There's a great article in this week's New Yorker magazine (March 24, 2008) about distinctions between history and fiction and the sometimes (always?) blurred lines between the two. It's called "Just the Facts, Ma'am" and is by Jill Lepore, and is not only insightful but also really funny.

She points out that historians are often biased, and have at various times in the past felt free to simply make things up. In one of the funniest sections, she quotes from Jane Austen's parody (titled "The History of England from the Reign of Henry the 4th to the Death of Charles the 1st, by a Partial, Prejudiced & Ignorant Historian") of Oliver Goldsmith's History of England.
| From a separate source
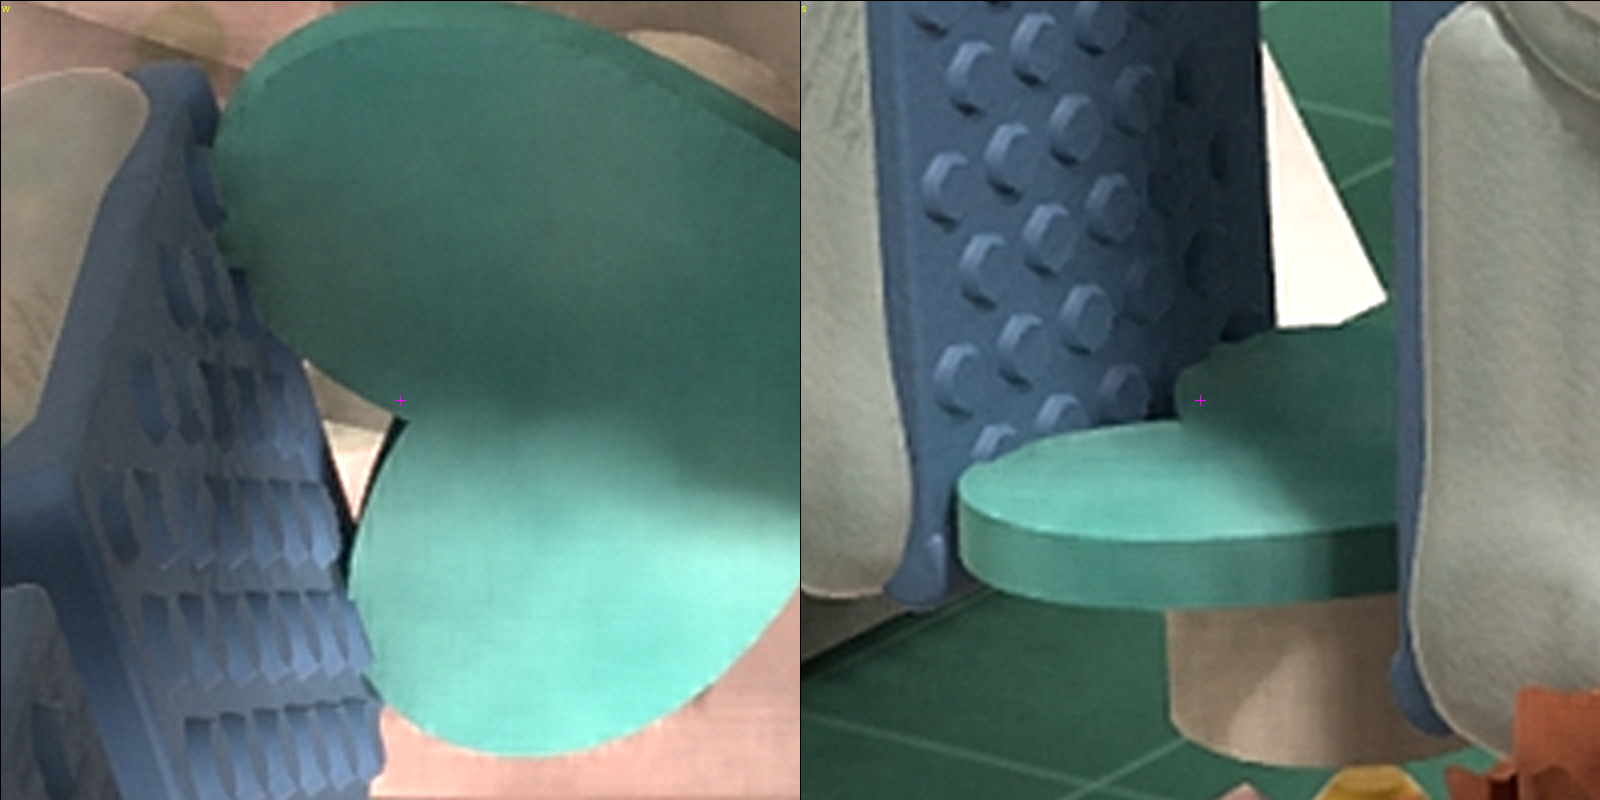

Of course, history is indispensable. But so is fiction, in my view and in Ms. Lepore's. Not to mention Jane Austen's.

7elbakerone
Mar 25, 2008, 10:55 am

I'll have to track down that article as it's a topic I'm pretty interested in. I really like reading what I call "dramatic nonfiction" - history with a narrative style - and I wonder a lot about how much the author's perspective can influence the facts. Obviously with every book, the author must choose which facts and accounts to include and which ones to omit and also in order to give the history some color it's nice when the language is more descriptive but this usually means including some type of bias.

On the one hand I want to feel like I'm reading a true account, but on the flip side if it was "just the facts" I know I would find it overly boring. And then there's the whole recent issue of memoirs - blurring the lines between fiction and non more than anything.

8margad
Mar 31, 2008, 9:21 pm

I don't think it's possible to write unbiased history. The best history writers strive to be as unbiased as possible, but all historians have subconscious biases to at least some extent. If they try to overcome these by bending over backwards to take other perspectives into account, they are often accused of being biased in the other direction! And then, they have to rely on sources which are often extremely biased.

That's why it's sometimes hard for me to take people seriously when they complain about a novel being inaccurate. There's a lot of controversy about Philippa Gregory's The Other Boleyn Girl, largely, I suspect, because some readers don't care for the portrayal of Anne Boleyn as a schemer who slept around, having read other novels which portray her far more sympathetically. Frankly, we don't really know, at this remove from the events, what Anne's personality was like. It's possible she was completely innocent of the charges made against her that led to her execution, because it is clear that Henry VIII wanted to get rid of her. On the other hand, just because he had a motivation to make up charges doesn't necessarily mean Anne was a complete innocent. I suspect the truth was somewhere in between, and I found the novel worthwhile because it did show a different possible interpretation of the history.

On the other hand, I just read that the current HBO miniseries about Henry VIII does take what I consider to be unforgiveable liberties with historical fact. They've got the wrong sister of his marrying the king of the wrong country, because they were afraid viewers would get confused because his sister and daughter were both named Mary, etc.

9Clueless
Modifié : Avr 1, 2008, 1:14 am

Are there any pre-colonial books that rely heavily on first-person source material?

You might like The Island at the Center of the World it's about New York (New Amsterdam) from some newly translated material.

And really how can any history NOT be biased? A story is made up of what is left in/left out and the words chosen so it's always going to reflect the perspective of the author. That's what makes it fun no?

Another fun book is Big Chief Elizabeth about the Roanoke colony. Okay maybe not 'fun' but riveting/interesting in the sense that it shows that politics are basically the same as 200-300 years ago. It's quite appalling actually.